EINE BLENDEND HELLE WELT DER SEELENABGRÜNDE
Von Franco Schedl
Wohlweislich wurde der Filmstart erst im Jänner angesetzt, zu einem Zeitpunkt, an dem die Weihnachtskeks-Saison endgültig vorüber ist. Andernfalls hätte uns die Episode mit dem verschrobenen Fußpfleger, der seiner angeschwärmten alten Dame Kekse mit einer ganz speziellen Zutat bäckt, womöglich den Appetit auf diese süßen Kleinigkeiten verdorben. Das ist nur eine von fünf kunstvoll miteinander verwobenen Geschichten, die Regisseurin Frauke Finsterwalder in ihrem Spielfilmdebüt mit einem ganz speziellen Stil voll hinterlistig leisem, schwarzen Humor erzählt. Zwischen Satire, Drama, Sommerkomödie und surreal-märchenhaften Einsprengseln ist in diesem seltsam verfremdeten Deutschland als Schauplatz alles möglich. Das Ergebnis macht Finsterworld zu einem der ungewöhnlichsten Kinowerke der letzten Jahre.

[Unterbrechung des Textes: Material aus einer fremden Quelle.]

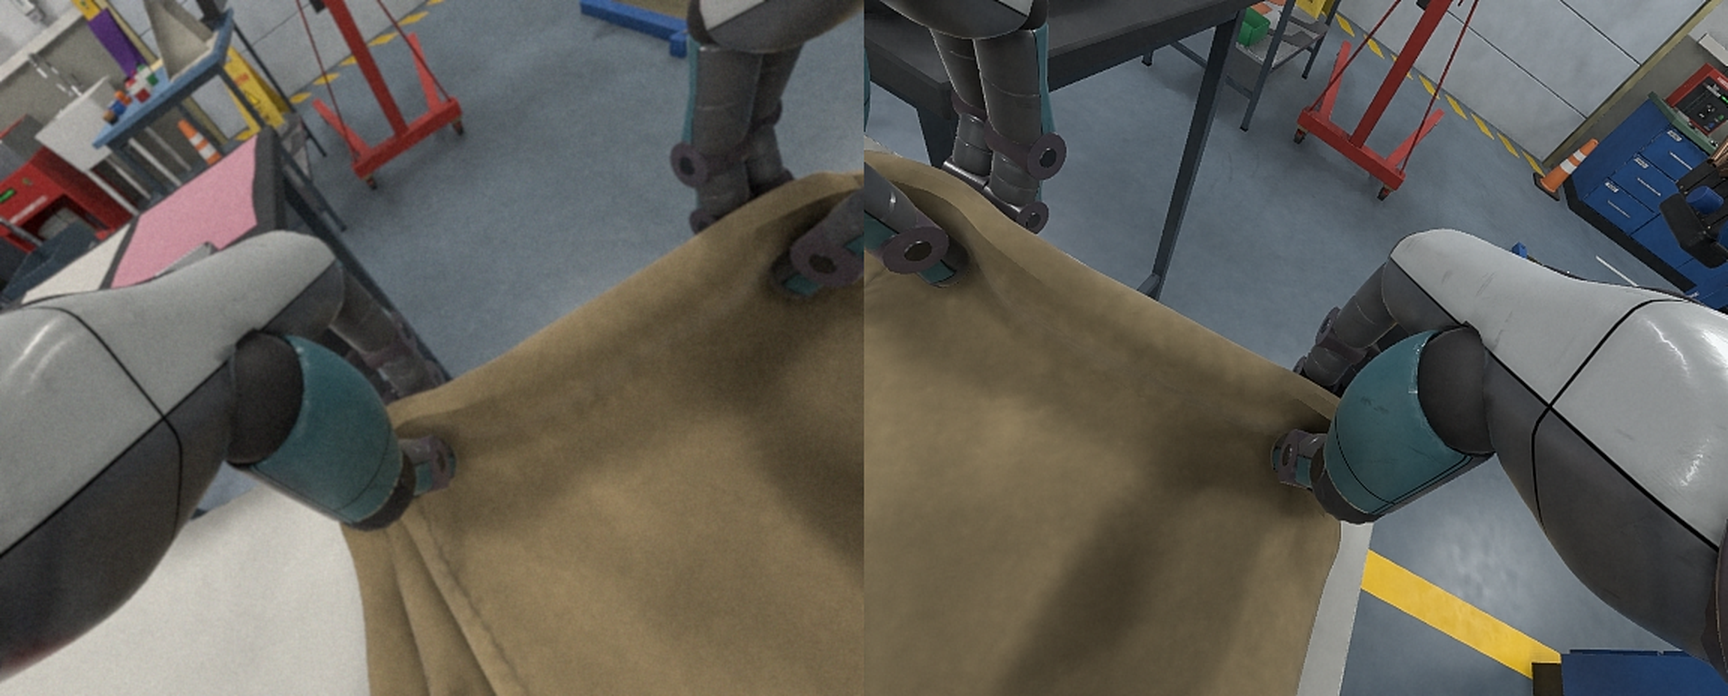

Im Gegensatz zum Titel scheint in diesem Film ständig die Sonne die Finsternis ist also anderswo zu suchen. Das ist auch gar nicht schwer, denn je mehr man über die Protagonisten erfährt und je näher man hinsieht, umso dunklere Seelenabgründe tun sich auf. Da sind ein paar Menschen auf der Suche nach Liebe oder zumindest Gemeinschaftsgefühlen, doch die meisten von ihnen werden scheitern. Die Geschichten (in denen offen oder versteckt die deutsche Geschichte des 20. Jahrhunderts ihre Spuren hinterlassen hat) steuern alle auf ein tragisches Ende zu und das Böse triumphiert in mehrfacher Hinsicht: eine Krähe stirbt, ein Junge ebenfalls, ein Unschuldiger landet im Gefängnis, das Schulmädchen verliert sein Herz an den Klassenfiesling. Andererseits gibt es doch noch Grund zur Hoffnung: ein ungleiches Paar findet zueinander, und ein Polizist im Bärenkostüm erhält auch noch seine Streicheleinheiten.
Zugleich ist Finsterworld ein echter Ensemblefilm: neben Michael Maertens sind Corinna Harfouch, Johannes Krisch, Carla Juri (dem kompromisslos eigen-artigen Mädchen aus Feuchtgebiete) und die untrennbar mit Fassbinders Filmschaffen verbundene Margit Carstens zu sehen. Darüber hinaus kann uns das Werk mit seinen geschliffenen Dialogen gleichermaßen verblüffen und begeistern. Wie hier Sprache eingesetzt wird, zeugt von hoher Könnerschaft und der Liebe zu Zwischentönen: Immerhin ist das Drehbuch ein Gemeinschaftsprodukt der Regisseurin und ihres Lebenspartners Christian Kracht, der zufällig auch zu den wichtigsten deutschsprachigen Gegenwartsautoren zählt.
Die beiden beweisen dabei viel Sinn für Selbstironie, weil sie sich in vielen der Figuren zweifellos gehörig auf die Schippe nehmen: die egomanische Dokumentarfilmerin etwa gehört einer Profession an, die auch Frau Finsterwalder ausübte; und das blasiert an allem und jedem (und insbesondere Deutschland) herummäkelnde Paar könnte eine Spiegelung des seit 2011 in Ostafrika lebenden Ehepaars Finsterwalder/Kracht sein, das aus der Ferne einen Blick auf Mitteleuropa wirft.
Christian Kracht definiert gutes Kino als einen Zustand, in dem man als Zuschauer keine Luft holen kann, weil die Erwartungshaltung ständig unterlaufen wird. In Finsterworld bleibt einem tatsächlich sehr oft die Luft weg und das berechtigt zu 9 von 10 in atemloser Begeisterung vergebenen Pluspunkten.